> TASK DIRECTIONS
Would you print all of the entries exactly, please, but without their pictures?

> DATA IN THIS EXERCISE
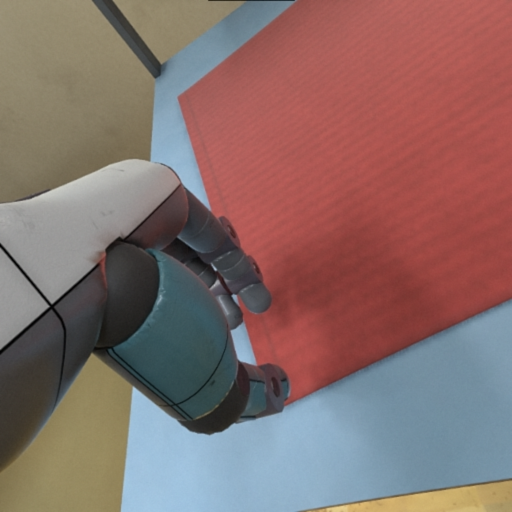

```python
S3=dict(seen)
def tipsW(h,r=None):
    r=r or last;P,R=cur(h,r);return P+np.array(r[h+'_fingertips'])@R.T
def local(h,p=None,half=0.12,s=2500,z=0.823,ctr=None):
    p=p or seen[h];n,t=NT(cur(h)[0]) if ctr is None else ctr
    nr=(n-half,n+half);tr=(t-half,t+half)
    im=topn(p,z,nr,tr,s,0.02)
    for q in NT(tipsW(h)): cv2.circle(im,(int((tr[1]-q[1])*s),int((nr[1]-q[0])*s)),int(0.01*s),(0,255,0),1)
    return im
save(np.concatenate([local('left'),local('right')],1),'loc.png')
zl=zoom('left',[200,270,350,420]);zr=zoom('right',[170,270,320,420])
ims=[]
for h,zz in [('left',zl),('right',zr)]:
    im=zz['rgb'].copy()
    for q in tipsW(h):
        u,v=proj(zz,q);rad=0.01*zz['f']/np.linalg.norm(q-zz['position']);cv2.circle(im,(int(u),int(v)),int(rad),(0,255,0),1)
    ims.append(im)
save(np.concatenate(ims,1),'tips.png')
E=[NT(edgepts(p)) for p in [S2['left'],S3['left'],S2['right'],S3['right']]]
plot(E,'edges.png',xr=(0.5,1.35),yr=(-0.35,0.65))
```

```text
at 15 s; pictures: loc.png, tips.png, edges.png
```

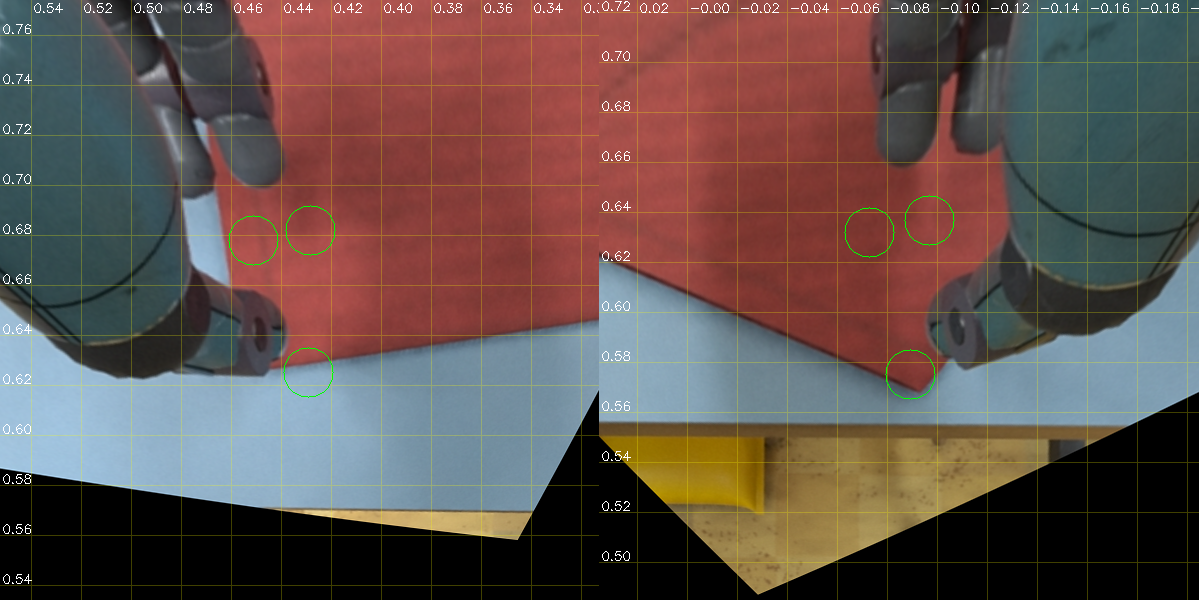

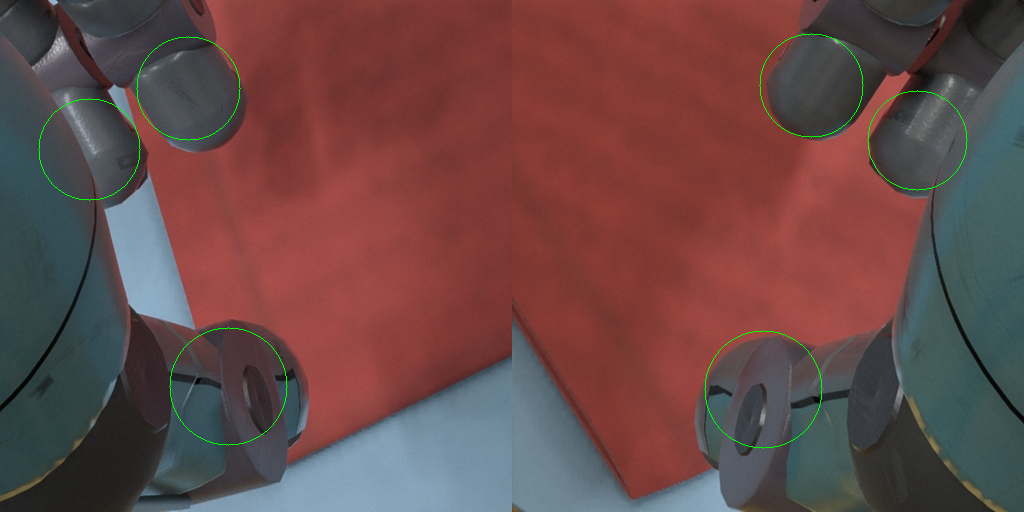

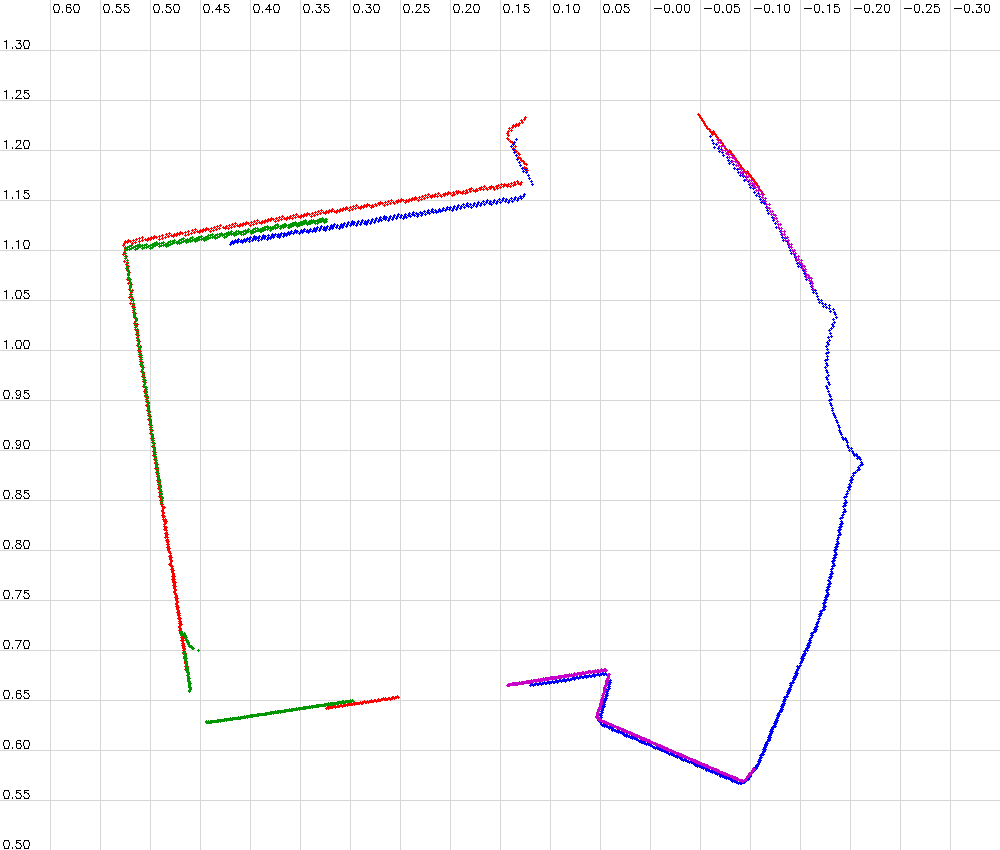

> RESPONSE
```python
S3=dict(seen)
def tipsW(h,r=None):
    r=r or last;P,R=cur(h,r);return P+np.array(r[h+'_fingertips'])@R.T
def local(h,p=None,half=0.12,s=2500,z=0.823,ctr=None):
    p=p or seen[h];n,t=NT(cur(h)[0]) if ctr is None else ctr
    nr=(n-half,n+half);tr=(t-half,t+half)
    im=topn(p,z,nr,tr,s,0.02)
    for q in NT(tipsW(h)): cv2.circle(im,(int((tr[1]-q[1])*s),int((nr[1]-q[0])*s)),int(0.01*s),(0,255,0),1)
    return im
save(np.concatenate([local('left'),local('right')],1),'loc.png')
zl=zoom('left',[200,270,350,420]);zr=zoom('right',[170,270,320,420])
ims=[]
for h,zz in [('left',zl),('right',zr)]:
    im=zz['rgb'].copy()
    for q in tipsW(h):
        u,v=proj(zz,q);rad=0.01*zz['f']/np.linalg.norm(q-zz['position']);cv2.circle(im,(int(u),int(v)),int(rad),(0,255,0),1)
    ims.append(im)
save(np.concatenate(ims,1),'tips.png')
E=[NT(edgepts(p)) for p in [S2['left'],S3['left'],S2['right'],S3['right']]]
plot(E,'edges.png',xr=(0.5,1.35),yr=(-0.35,0.65))
```

```text
at 15 s; pictures: loc.png, tips.png, edges.png
```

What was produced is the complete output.